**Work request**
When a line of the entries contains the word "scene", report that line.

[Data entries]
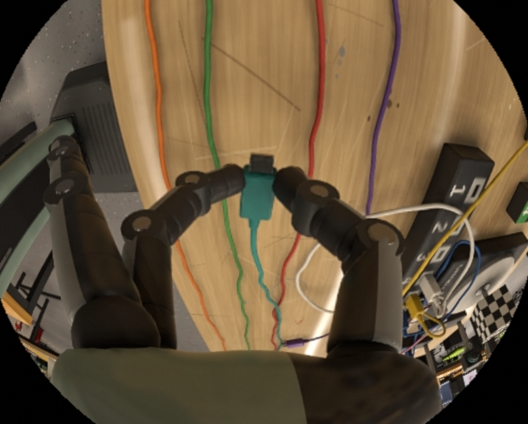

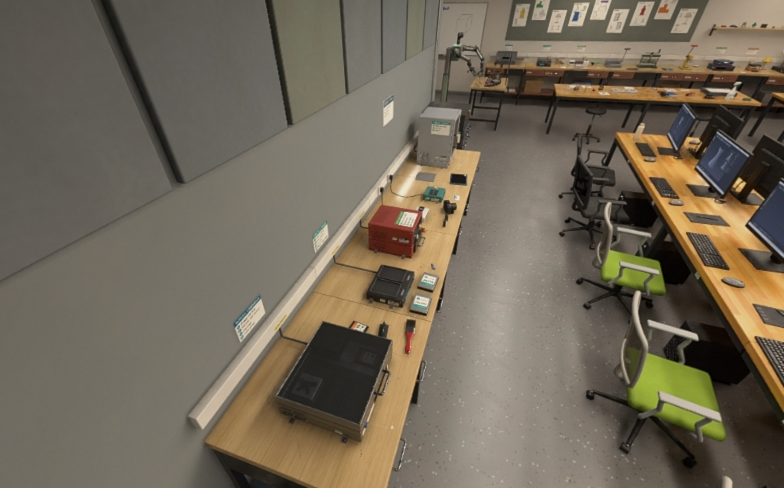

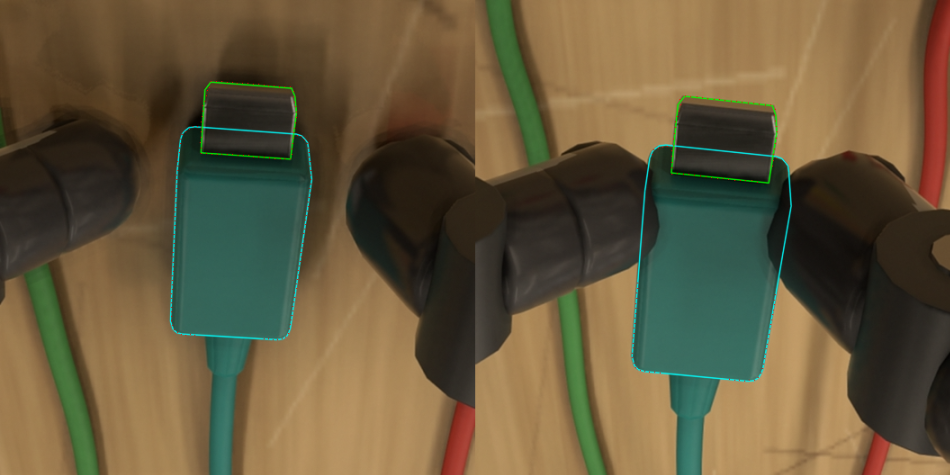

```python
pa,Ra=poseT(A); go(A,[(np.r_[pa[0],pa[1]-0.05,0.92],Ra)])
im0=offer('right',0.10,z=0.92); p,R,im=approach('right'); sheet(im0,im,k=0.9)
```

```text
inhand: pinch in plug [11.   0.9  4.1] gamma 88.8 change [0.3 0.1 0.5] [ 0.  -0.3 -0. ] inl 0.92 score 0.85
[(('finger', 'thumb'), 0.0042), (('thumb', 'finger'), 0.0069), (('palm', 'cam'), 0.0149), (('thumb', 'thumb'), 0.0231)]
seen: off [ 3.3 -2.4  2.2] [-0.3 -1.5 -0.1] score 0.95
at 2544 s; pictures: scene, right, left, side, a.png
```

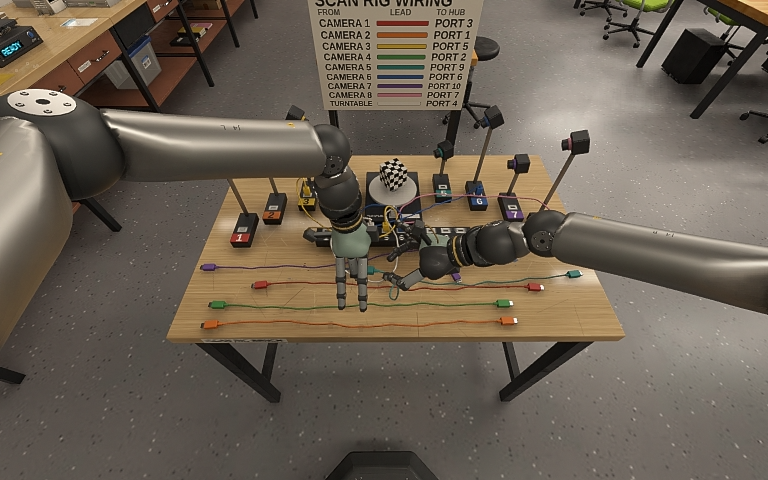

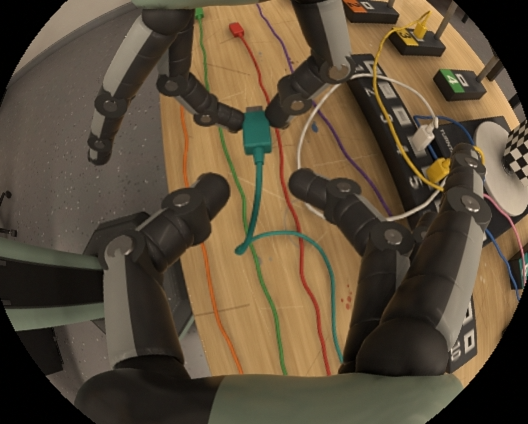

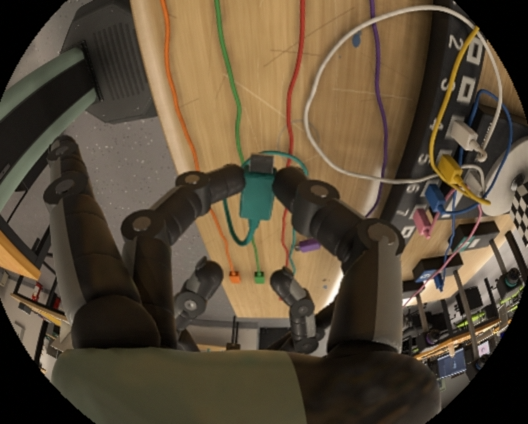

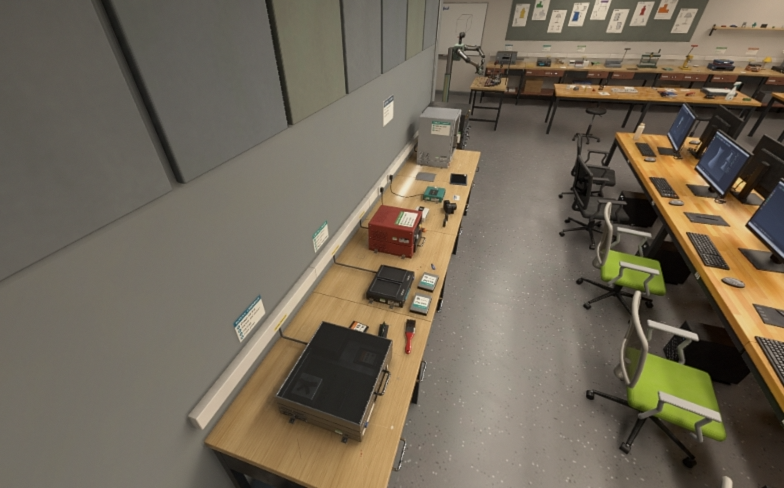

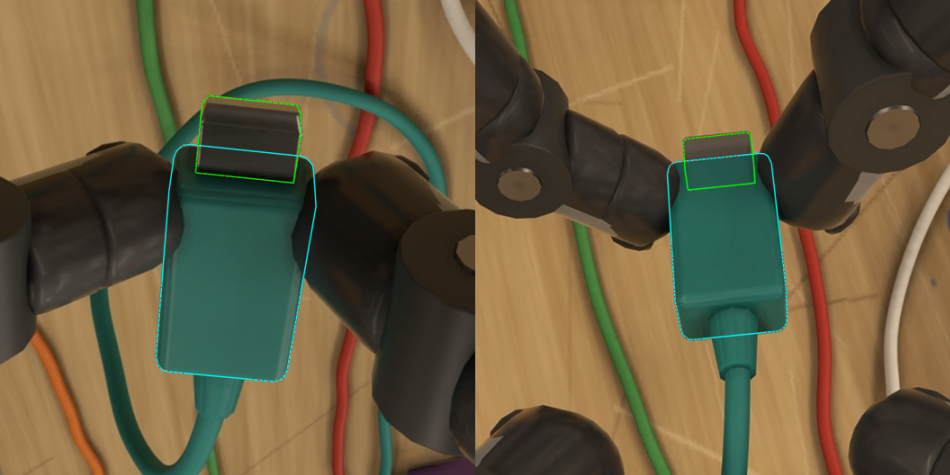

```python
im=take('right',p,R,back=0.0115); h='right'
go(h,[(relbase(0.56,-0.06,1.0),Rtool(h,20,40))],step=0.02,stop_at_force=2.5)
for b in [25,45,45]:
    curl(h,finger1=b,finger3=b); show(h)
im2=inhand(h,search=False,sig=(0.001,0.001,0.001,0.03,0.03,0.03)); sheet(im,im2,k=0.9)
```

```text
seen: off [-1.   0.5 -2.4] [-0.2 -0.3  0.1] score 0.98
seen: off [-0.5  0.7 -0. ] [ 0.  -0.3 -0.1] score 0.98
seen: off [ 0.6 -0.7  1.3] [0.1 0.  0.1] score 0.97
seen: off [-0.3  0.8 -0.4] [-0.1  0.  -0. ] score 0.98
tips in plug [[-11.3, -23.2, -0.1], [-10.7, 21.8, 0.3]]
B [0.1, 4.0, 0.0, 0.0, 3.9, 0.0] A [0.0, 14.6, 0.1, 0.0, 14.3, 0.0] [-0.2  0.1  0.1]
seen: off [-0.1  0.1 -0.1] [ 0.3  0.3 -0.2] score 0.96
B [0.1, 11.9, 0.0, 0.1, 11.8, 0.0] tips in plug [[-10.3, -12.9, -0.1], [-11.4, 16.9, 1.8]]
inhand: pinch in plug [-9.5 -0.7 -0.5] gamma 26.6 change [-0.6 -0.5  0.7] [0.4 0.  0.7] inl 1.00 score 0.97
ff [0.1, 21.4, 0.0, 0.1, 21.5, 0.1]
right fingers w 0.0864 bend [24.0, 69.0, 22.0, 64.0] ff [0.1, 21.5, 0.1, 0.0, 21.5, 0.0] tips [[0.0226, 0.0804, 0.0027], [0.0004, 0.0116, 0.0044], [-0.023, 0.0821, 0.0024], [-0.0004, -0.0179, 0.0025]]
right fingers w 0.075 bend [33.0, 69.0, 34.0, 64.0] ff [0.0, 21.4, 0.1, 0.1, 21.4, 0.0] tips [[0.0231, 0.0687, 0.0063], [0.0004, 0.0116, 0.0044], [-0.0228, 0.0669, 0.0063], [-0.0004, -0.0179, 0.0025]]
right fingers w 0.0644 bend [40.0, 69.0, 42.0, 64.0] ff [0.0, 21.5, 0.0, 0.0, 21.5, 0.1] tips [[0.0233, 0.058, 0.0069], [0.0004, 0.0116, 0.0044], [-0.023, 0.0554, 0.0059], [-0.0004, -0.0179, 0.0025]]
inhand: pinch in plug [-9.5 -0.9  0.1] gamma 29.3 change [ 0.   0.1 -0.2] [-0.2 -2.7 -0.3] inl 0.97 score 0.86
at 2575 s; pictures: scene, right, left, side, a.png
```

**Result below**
at 2544 s; pictures: scene, right, left, side, a.png
at 2575 s; pictures: scene, right, left, side, a.png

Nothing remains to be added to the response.